Handling missing variables.

The right thing to do will depend on whether you believe that your data is what they call "missing at random" or not. This is a good assumption if, say, the physical experiment used to derive some observations has a failure probability p; it is not a good assumption in, say, the collaborative filtering setting, where people are much more likely e.g. to rate movies that they really like or they really hate, thus skewing the observed score distribution in a non-uniform manner. Ben Marlin dealt extensively with this problem in his PhD thesis (available from his web page).

While single imputation can be misleading, multiple imputation is probably the most statistically sound and generalizable approach to missing data. It is not always practical, given very sparse data, but it is theoretically justified and works across many types of problems. The key is to impute multiple times -- often a few times will do -- to properly incorporate uncertainty and to carefully specify your imputation model, particularly if your missing data mechanism is not ignorable.
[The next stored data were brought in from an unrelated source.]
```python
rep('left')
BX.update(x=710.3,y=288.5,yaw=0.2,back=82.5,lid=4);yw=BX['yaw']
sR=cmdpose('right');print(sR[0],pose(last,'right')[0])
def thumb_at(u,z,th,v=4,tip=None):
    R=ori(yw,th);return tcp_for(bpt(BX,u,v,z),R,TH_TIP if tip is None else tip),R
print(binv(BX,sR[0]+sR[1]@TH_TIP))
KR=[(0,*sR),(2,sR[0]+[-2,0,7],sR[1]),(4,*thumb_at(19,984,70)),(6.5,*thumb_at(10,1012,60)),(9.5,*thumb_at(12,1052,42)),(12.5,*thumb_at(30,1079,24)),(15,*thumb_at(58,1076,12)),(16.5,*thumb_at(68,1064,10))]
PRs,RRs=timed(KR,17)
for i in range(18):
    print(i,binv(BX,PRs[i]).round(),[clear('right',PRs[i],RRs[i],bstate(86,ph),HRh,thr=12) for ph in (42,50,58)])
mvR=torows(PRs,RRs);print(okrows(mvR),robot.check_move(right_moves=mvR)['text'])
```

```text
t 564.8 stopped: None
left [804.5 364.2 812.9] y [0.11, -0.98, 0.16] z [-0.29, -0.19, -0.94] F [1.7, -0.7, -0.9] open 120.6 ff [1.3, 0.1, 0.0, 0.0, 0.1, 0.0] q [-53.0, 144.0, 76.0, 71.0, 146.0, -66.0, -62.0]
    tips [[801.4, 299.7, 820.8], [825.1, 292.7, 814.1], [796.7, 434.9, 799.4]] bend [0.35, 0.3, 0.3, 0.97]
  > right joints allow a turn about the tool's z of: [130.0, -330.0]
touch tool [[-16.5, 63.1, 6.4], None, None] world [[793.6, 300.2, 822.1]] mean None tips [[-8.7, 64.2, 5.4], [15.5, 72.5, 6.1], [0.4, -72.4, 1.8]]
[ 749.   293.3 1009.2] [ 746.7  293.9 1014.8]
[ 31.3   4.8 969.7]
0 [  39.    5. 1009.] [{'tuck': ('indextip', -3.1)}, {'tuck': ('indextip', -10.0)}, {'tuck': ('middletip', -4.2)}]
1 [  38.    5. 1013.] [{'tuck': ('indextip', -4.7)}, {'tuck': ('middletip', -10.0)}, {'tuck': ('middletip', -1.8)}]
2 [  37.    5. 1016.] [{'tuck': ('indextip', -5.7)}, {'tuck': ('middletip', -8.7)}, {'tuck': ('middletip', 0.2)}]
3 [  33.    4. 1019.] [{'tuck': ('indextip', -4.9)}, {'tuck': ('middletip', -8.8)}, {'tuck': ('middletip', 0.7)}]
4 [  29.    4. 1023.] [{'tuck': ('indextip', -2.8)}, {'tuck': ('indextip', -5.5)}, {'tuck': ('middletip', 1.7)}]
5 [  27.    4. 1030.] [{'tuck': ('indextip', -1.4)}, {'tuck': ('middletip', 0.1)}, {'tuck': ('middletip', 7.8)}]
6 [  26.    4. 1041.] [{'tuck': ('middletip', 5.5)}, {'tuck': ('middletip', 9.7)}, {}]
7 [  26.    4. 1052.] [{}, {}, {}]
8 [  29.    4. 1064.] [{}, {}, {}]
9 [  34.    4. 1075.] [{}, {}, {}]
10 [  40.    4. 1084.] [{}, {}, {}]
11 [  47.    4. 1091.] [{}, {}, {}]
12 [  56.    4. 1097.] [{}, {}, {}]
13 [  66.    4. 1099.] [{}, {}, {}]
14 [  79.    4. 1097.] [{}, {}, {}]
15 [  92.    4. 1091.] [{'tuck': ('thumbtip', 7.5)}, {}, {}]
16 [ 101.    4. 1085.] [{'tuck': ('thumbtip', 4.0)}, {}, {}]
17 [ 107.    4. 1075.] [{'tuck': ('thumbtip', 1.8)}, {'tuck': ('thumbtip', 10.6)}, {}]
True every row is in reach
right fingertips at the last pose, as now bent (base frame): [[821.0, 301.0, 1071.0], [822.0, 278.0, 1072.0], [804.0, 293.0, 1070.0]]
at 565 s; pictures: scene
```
If you're lucky, you can marginalize out the missing data directly. But this rarely is possible in models I've worked with and even when it can be done it typically is not worth the effort. Multiple imputation effectively marginalizes out the missing data from the final analysis through simulation.

If you are working with a probabilistic model[1] you might be able to marginalize out the missing features, either in closed form or by sampling. David Knowles has an interesting series of blog posts on the subject, specifically applied to infinite factor analysis models (aka Indian Buffet Process).

[1] A nice reference is Probabilistic Graphical Models by Daphne Koller and Nir Friedman.

I tend to use linear classifiers trained via online learning algorithms (perceptron, passive aggressive, SGD). These algorithms are surprisingly robust to noise (approximations, missing variables, etc) if that noise is present during training. One thing I found works well is to randomly drop a subset of the features (or treat their values as 0) for each instance considered during training. You can also view this as a type of regularization or related to feature bagging (ala http://homepages.inf.ed.ac.uk/csutton/publications/bags-hlt2006.pdf). This trick certainly helps with missing values, and because of the regularization sometimes even results in improved performance.

If you really think the pattern of missing and non missing features is in itself important you can model it directly. Some people in the netflix prize found it useful to use a predictor that factorized a binary version of the user ratings matrix, where an entry was 1 if the user rated that movie and 0 otherwise. I recall reading somewhere that this complemented nicely the results one got from factorizing the actual user ratings matrix, where each cell has the rating that user gave that movie. I didn't find the original reference I read at the time, but this paper seems to describe this.